IBM has opened its first public cloud facility in Italy, located on the outskirts of Milan.

The new data center in Cornaredo will offer SoftLayer menu of cloud services to businesses that want to keep their data within the country, while benefitting from low-latency connections to SoftLayer sites around the world.

This is the latest stage of an ongoing global expansion announced in 2014 that will see IBM build a total of 15 new data centers at the cost of $1.2 billion.

Pasta Italy
A previous Italian soft layer implementation – Thinkstock / Pasta Italy

Benvenuto in Italia

According to research carried out by the Polytechnic University of Milan, Italian cloud market saw 31 percent year-over-year growth in 2014, with a total market spend of more than €1.18 billion.

Data center location is a key consideration for several highly regulated industries across Europe. IBM’s new data center would suit local businesses that wish to comply with Italian data protection rules while having the ability to expand globally at any time through the SoftLayer network, which now includes 24 data centers in 18 locations.

It would also suit foreign companies wishing to enter Italian markets.

The facility is able to host up to 11,000 servers, consuming up to 2.8MW of power. It was designed to Tier III specifications, and follows the modular ‘pod’ design perfected by SoftLayer over the past decade.

The new data center will offer the full range of IBM Cloud infrastructure services, including bare metal and virtual servers, storage, security services, and networking. Just like the rest of the SofLayer sites, the facility in Milan is connected to the company’s private network which doesn’t charge for bandwidth.

IBM says this network cuts down the latency between Milan and European data center hubs of London, Paris, Frankfurt and Amsterdam to less than 30 milliseconds.

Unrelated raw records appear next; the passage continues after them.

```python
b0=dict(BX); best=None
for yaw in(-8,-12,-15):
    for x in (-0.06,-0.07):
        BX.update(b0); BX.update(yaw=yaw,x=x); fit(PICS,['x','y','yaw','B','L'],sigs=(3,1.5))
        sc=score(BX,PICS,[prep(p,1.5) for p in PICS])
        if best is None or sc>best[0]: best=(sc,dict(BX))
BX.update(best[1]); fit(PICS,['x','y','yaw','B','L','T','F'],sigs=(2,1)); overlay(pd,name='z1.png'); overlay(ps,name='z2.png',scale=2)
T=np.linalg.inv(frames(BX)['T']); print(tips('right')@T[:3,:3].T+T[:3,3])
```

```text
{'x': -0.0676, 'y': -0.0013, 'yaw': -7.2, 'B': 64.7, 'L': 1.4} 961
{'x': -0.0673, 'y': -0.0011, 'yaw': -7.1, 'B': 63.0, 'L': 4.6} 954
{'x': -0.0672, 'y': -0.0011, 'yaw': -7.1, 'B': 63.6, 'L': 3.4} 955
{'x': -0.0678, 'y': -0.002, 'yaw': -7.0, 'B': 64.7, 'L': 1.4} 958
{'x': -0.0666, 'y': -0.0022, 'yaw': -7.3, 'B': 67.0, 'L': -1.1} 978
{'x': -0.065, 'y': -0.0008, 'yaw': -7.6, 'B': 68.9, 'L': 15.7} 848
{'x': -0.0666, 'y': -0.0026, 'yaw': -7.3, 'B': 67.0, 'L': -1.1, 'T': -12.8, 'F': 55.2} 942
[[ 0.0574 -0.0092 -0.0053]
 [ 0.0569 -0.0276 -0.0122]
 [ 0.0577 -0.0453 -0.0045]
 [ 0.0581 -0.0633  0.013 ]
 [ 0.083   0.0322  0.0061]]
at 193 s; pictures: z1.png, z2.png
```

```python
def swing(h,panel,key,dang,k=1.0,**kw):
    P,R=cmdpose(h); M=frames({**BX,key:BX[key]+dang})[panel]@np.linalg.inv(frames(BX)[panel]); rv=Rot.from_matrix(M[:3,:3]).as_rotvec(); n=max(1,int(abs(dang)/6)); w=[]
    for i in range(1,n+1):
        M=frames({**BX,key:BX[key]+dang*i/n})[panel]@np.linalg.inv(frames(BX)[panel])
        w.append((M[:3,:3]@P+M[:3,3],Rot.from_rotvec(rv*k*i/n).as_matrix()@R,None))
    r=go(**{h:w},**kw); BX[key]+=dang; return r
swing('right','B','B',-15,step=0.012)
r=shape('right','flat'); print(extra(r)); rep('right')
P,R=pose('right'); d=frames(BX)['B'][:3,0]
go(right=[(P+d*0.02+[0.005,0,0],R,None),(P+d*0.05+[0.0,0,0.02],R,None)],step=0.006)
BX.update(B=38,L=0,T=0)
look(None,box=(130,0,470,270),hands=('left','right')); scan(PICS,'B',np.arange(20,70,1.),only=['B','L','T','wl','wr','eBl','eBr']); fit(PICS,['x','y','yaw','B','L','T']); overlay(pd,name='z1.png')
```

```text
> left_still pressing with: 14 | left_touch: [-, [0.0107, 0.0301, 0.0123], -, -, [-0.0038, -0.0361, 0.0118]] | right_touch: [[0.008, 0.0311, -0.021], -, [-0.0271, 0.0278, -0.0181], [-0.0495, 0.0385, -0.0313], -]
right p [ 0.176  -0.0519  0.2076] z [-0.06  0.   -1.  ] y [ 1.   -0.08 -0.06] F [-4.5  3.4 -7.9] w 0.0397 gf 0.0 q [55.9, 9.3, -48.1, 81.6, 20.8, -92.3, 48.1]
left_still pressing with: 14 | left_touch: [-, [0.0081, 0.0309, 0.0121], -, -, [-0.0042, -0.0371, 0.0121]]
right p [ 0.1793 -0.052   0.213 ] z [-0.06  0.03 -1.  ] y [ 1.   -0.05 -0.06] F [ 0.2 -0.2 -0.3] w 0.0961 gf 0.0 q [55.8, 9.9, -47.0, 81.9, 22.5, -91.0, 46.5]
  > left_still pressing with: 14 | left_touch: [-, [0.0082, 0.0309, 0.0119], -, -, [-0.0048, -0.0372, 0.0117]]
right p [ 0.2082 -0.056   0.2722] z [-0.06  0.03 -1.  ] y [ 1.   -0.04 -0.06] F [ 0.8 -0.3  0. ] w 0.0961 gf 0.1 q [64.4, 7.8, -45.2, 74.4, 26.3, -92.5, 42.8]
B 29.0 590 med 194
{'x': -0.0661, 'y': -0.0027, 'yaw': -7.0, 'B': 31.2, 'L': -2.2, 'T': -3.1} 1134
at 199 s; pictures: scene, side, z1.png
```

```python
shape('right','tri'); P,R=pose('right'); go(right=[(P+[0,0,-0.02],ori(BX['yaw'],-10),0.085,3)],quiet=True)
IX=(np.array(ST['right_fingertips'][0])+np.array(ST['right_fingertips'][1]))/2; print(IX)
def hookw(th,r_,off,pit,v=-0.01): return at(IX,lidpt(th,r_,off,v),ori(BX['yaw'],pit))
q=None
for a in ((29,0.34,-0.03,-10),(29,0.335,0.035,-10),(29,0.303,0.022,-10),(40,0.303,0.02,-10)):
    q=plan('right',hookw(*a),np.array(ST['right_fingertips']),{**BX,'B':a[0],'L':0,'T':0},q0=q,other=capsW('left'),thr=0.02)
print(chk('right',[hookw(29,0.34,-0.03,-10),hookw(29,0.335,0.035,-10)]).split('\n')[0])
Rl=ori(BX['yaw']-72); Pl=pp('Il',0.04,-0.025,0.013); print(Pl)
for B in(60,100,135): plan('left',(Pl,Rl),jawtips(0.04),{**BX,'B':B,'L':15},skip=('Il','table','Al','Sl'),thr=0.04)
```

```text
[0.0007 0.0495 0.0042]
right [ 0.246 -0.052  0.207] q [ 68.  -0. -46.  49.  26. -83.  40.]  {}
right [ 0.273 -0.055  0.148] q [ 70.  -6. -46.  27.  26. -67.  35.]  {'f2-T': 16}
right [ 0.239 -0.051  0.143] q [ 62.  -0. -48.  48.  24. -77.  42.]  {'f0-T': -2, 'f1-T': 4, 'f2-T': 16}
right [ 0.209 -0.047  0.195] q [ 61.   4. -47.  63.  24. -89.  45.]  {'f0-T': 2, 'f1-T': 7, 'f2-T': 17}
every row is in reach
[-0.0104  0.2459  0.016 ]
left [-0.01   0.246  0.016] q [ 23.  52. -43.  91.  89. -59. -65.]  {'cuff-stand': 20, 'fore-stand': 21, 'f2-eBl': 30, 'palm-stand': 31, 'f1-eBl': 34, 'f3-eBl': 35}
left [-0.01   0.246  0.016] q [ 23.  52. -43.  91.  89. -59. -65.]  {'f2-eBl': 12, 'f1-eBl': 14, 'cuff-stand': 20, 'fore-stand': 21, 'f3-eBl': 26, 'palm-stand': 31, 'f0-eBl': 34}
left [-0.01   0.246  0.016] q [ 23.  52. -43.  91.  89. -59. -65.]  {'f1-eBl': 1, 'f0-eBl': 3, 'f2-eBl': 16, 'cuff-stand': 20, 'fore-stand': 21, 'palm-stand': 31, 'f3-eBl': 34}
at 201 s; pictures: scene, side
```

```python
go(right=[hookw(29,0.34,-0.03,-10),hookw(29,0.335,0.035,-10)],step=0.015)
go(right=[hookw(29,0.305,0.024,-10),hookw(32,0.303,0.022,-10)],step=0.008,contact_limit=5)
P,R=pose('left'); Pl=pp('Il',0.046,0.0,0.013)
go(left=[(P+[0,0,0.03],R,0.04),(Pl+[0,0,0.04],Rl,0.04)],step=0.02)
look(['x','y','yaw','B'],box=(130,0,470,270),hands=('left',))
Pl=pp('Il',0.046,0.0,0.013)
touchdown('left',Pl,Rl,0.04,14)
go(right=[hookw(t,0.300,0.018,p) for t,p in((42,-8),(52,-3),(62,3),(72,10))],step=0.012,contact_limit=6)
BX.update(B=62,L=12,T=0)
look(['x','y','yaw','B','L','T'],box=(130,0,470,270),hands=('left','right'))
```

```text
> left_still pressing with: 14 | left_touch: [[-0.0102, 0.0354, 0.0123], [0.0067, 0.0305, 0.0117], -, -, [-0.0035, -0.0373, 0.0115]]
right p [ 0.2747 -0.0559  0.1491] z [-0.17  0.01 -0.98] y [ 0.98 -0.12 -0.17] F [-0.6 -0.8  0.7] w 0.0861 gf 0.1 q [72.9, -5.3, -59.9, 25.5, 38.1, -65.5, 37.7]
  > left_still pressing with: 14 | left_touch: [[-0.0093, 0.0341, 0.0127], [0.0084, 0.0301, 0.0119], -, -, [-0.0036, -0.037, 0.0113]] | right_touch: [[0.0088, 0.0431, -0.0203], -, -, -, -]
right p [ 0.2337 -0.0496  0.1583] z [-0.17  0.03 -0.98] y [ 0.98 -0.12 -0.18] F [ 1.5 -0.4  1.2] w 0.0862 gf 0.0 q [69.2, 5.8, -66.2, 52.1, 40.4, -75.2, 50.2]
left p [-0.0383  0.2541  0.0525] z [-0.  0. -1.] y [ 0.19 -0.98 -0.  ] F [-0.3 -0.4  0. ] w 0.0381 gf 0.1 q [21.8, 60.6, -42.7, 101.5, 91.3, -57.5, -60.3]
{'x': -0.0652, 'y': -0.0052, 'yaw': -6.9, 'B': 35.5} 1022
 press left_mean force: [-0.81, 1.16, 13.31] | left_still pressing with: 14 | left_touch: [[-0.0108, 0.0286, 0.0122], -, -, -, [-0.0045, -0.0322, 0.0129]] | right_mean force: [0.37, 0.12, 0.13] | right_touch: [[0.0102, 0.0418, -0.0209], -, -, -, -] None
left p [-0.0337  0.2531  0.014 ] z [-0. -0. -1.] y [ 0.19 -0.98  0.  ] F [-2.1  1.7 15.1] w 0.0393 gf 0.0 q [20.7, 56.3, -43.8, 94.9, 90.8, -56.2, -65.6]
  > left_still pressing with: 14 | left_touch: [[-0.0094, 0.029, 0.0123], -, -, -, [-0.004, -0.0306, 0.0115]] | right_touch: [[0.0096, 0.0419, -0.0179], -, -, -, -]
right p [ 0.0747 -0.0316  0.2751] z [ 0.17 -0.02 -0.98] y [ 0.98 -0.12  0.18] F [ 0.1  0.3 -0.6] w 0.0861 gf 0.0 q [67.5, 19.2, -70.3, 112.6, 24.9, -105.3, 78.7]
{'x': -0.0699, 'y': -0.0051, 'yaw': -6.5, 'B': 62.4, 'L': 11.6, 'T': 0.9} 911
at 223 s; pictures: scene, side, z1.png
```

“The Italian IT sector is changing as startups and enterprises alike are increasingly turning to the cloud to optimize infrastructure, lower IT costs, create new revenue streams, and spur innovation,” said Marc Jones, CTO at SoftLayer.

softlayer
A typical SoftLayer data center – Softlayer

“The Milan data center extends the unique capabilities of our global platform by providing a fast, local onramp to the cloud. Customers have everything they need to quickly build out and test solutions that run the gamut from crunching big data to launching a mobile app globally.”

IBM’s global expansion has already seen new facilities open in Paris, London, Melbourne, Toronto, Hong Kong, Sydney, Montreal and Mexico City. Earlier this month, the company launched its first SoftLayer data center in Japan, where it says its cloud business grew 600 percent in 2014.

There are confirmed plans for further sites in Washington DC, Dallas, Sao Paulo, Dubai, Shanghai and Chennai in India. Rumors about a new build in Seoul, South Korea, haven’t been confirmed.